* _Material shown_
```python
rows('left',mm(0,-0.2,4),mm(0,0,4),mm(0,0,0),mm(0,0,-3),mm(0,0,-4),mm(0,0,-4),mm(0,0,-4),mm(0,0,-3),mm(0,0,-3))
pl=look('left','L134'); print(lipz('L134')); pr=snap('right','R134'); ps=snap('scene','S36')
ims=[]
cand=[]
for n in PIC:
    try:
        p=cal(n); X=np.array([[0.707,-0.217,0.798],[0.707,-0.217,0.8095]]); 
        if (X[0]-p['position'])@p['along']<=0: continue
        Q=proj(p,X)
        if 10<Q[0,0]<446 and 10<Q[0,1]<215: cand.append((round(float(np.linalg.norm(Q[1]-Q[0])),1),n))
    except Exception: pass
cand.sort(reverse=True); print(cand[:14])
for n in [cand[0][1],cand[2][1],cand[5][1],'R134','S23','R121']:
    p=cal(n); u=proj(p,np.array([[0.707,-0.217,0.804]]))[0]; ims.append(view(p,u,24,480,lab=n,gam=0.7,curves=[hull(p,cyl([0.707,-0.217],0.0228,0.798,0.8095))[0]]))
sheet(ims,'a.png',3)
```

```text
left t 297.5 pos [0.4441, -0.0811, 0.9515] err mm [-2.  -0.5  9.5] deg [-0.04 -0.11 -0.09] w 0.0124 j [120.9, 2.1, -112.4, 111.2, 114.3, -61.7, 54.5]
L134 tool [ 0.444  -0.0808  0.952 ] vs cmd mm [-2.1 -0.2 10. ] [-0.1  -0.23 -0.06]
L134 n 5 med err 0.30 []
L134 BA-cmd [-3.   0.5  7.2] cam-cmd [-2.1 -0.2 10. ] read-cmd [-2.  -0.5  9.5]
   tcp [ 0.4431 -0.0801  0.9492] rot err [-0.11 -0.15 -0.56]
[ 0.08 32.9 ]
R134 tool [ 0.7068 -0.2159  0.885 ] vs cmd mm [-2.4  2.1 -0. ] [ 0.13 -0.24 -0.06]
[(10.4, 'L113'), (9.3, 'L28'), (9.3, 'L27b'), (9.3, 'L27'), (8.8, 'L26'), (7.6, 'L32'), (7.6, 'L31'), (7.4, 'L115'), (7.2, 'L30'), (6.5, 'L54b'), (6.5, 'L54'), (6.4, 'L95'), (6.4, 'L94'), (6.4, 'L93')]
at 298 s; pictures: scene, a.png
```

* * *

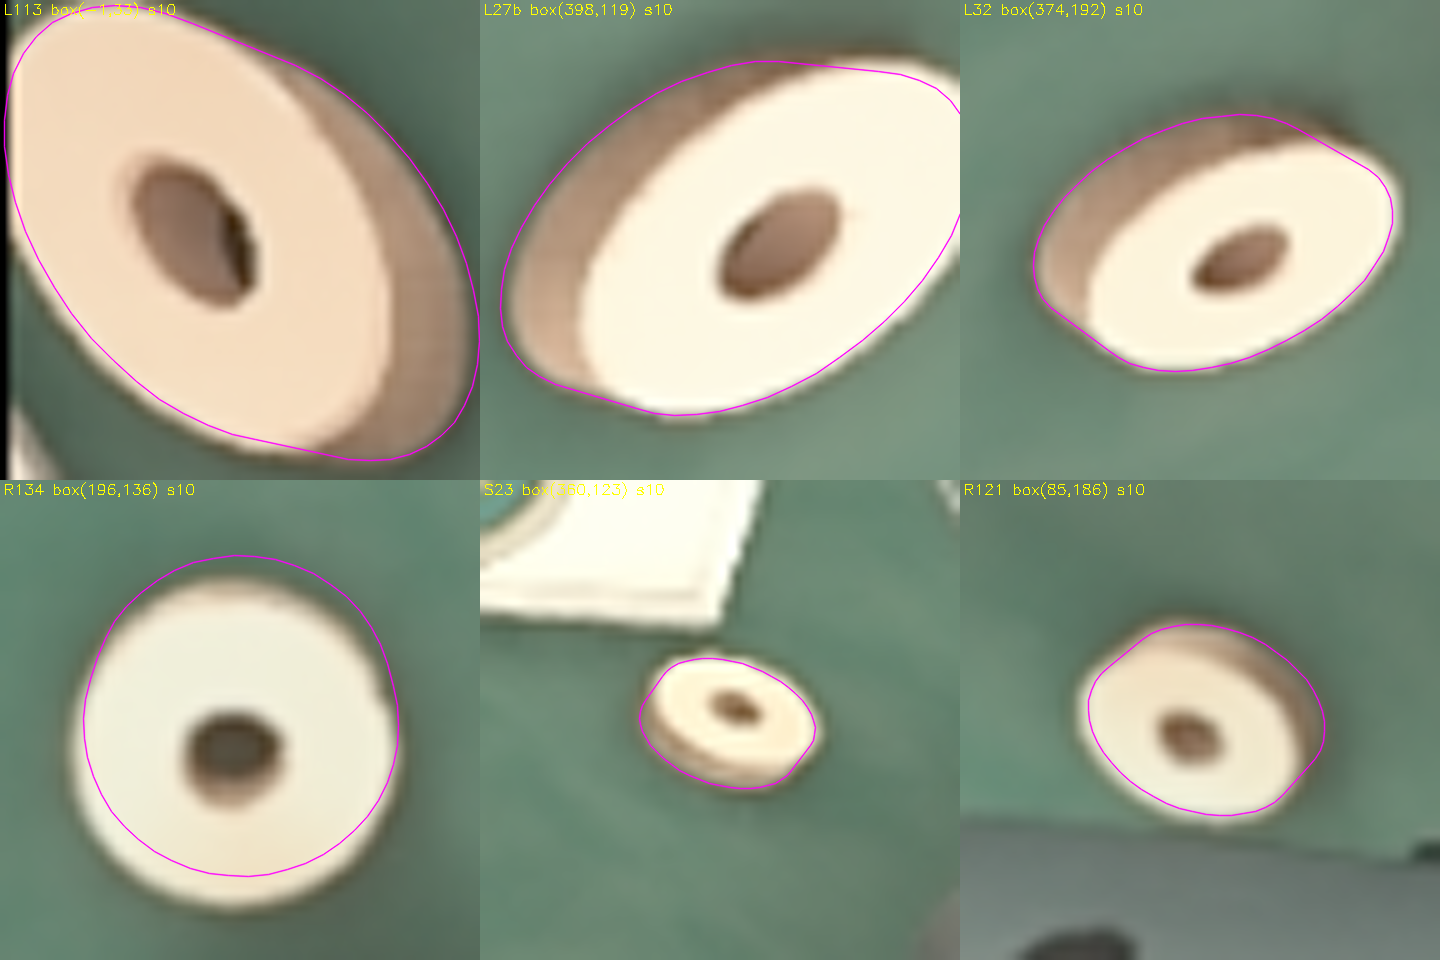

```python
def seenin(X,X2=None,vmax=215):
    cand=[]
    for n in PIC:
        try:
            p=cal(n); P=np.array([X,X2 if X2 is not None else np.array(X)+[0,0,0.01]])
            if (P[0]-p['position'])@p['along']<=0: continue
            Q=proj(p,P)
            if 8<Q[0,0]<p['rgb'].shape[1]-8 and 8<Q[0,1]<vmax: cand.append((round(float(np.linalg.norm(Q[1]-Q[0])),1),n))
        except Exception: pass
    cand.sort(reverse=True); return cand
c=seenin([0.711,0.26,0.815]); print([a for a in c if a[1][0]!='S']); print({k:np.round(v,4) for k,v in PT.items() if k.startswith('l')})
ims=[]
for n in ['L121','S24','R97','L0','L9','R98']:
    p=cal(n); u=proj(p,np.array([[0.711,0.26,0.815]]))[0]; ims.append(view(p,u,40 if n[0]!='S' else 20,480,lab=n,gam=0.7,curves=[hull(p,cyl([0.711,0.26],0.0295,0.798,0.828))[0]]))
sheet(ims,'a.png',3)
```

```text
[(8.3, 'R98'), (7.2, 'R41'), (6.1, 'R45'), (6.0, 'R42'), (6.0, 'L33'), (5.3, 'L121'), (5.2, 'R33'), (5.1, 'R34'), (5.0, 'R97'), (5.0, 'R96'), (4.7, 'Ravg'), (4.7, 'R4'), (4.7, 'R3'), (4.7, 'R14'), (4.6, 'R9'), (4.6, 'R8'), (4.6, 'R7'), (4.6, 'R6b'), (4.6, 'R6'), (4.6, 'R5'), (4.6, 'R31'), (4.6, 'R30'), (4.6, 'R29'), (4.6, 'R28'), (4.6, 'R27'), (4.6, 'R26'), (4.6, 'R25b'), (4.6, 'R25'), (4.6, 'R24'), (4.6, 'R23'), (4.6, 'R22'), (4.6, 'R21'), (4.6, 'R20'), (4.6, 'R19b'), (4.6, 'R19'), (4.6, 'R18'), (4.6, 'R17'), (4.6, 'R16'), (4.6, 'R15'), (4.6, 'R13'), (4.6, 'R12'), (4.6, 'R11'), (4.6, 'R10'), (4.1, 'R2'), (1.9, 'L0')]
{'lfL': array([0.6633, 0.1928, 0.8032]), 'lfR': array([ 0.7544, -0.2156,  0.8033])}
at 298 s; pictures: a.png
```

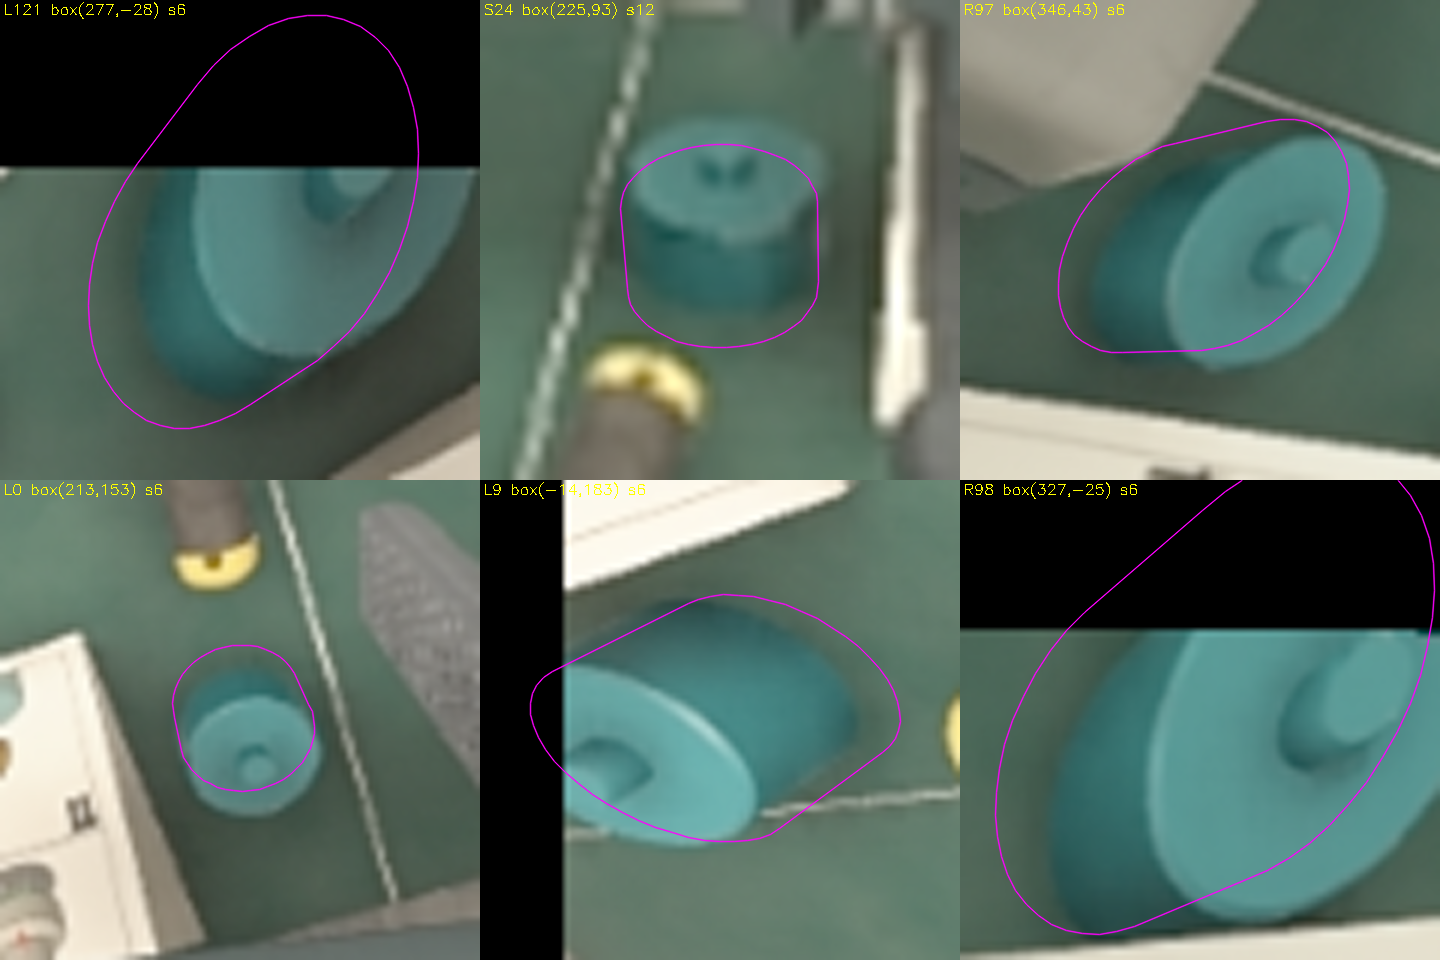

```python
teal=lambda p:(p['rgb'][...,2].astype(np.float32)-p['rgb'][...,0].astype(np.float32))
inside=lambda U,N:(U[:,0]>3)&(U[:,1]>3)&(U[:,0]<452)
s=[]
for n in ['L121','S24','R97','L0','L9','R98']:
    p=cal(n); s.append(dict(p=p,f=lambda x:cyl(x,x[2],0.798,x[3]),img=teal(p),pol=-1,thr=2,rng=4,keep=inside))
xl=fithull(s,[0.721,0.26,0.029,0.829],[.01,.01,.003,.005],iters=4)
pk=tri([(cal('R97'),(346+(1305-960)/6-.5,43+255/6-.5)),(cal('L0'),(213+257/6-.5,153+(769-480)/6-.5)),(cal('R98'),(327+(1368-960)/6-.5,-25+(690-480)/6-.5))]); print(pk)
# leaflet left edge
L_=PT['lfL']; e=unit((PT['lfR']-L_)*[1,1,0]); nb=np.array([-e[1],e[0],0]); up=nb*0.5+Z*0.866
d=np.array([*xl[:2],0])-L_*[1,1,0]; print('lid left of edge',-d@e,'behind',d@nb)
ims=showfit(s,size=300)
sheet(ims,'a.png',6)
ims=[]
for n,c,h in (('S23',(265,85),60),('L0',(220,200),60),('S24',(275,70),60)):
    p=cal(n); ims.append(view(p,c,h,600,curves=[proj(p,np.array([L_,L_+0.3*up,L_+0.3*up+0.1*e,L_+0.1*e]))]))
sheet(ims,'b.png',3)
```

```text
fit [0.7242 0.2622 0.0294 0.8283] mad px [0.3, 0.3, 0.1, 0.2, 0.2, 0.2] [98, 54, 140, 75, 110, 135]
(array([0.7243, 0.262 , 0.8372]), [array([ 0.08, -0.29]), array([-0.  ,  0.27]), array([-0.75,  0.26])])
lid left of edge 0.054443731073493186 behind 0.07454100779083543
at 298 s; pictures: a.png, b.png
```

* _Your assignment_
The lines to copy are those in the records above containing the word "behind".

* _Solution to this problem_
d=np.array([*xl[:2],0])-L_*[1,1,0]; print('lid left of edge',-d@e,'behind',d@nb)
lid left of edge 0.054443731073493186 behind 0.07454100779083543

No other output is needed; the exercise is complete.